A lot of EU countries sell the image of fair and just laws, but even there, trans people still have to undergo sterilisation before transition, which is, to say the least, horrific deprivation of human rights. Moreover, these countries even fail to implement the laws that are okay, and most importantly they have zero interest in destroying patriarchal capitalism which creates this societal structure based on hierarchies, hate and discrimination of others. 

Gay, bisexual, transgender people and other minorities tremendously suffer from this, which results in devastating statistics: the suicide attempt rate among transgender persons ranges from 32 to 50 percent across the countries. All of this is because of their surroundings that don’t let them live freely.

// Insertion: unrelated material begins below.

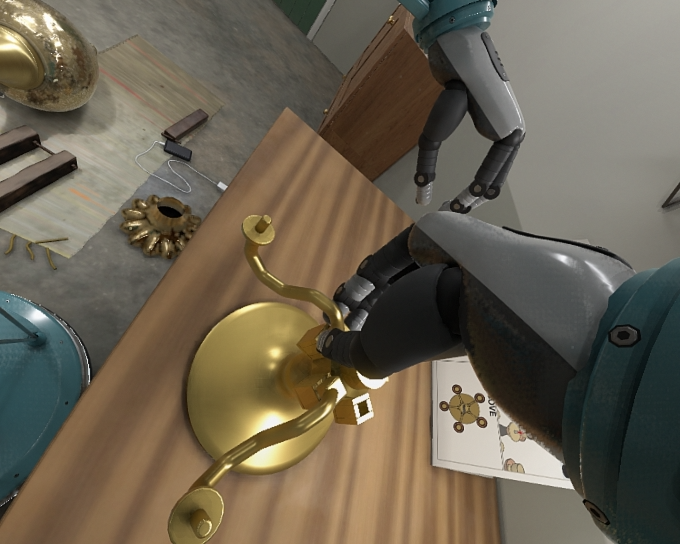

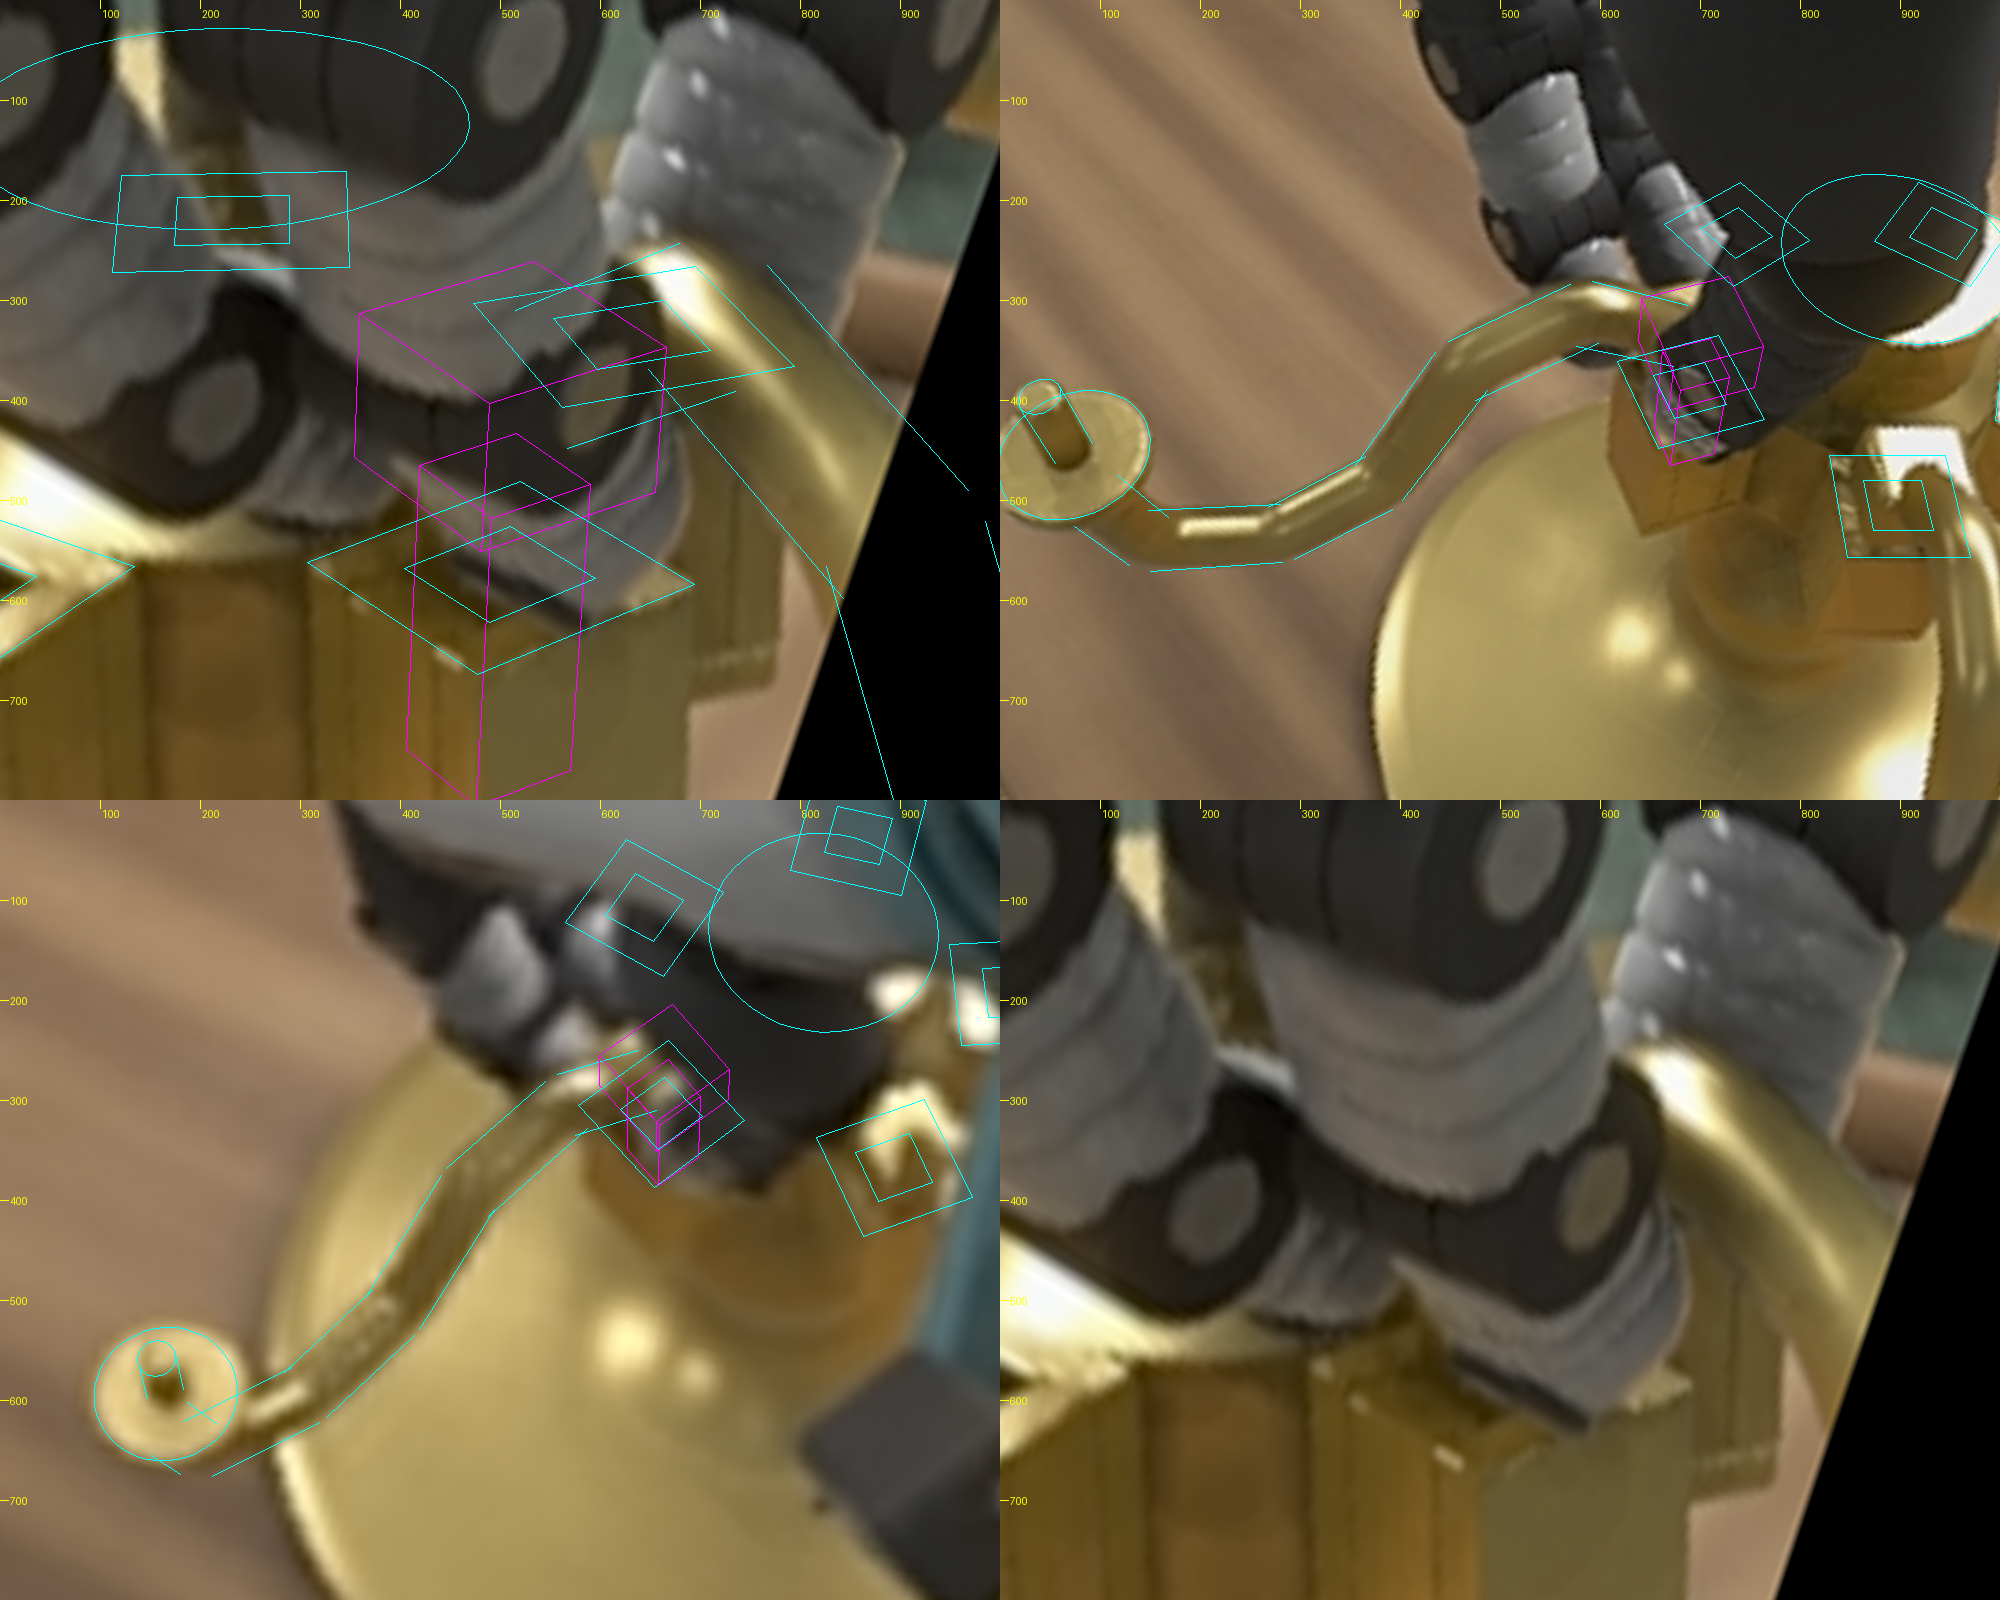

While some countries in the EU made some steps at least to pinkwash their way into politics, there are exceptions that are not even trying. The EU that has little power to enforce its own so-called constitutional principles, and closes its eyes to member countries that still today practice policies of active discrimination against homosexuality, bisexuality and transgender people, such as Poland, where anti-LGBT zones have been created in the name of a “moral non-corruption of children”, or Hungary where the rights, for example the right to spread information about LGBT rights, fundamental for the non-stigmatisation of LGBT communities, was limited in 2021.

These two countries are just two examples of the practices, with assumed policies or not, that exist in several countries against the freedom to live one’s sexual orientation or gender identity, which continues to be seen as a deviation from a standard (which doesn’t exist), a behaviour that is possible to “correct”, a choice that can be changed with a kind of intellectual, religious or moral persuasion. Apparently, we are not that far away from the 1990s and it seems that in these 23 years, despite more and more people embracing their sexual orientation and gender identity, and having more tools to fight discrimination in their daily lives. Unfortunately, the installed power structures maintain the cisgender nuclear family as a desirable model. 

On this International Day against homophobia, biphobia and transphobia, we wish that all people, everywhere in Europe and on the planet, can express their sexual orientation and gender identity in complete freedom and without any discrimination; that they can identify it from an early age – because they have access to information – and that they don’t feel any pressure to hide it; that they can assume their sexual orientation and gender identity at home, at school, at work, in the street, without restrictions. That they can be truly free.

Therefore, it is clear: we need to recreate this system for all of us. One based on solidarity, instead of bigotry; and one based on cooperation, instead of competition. Societal progress is measured by the quality life of the most unprivileged individuals. One struggle – one fight, until all of us are free.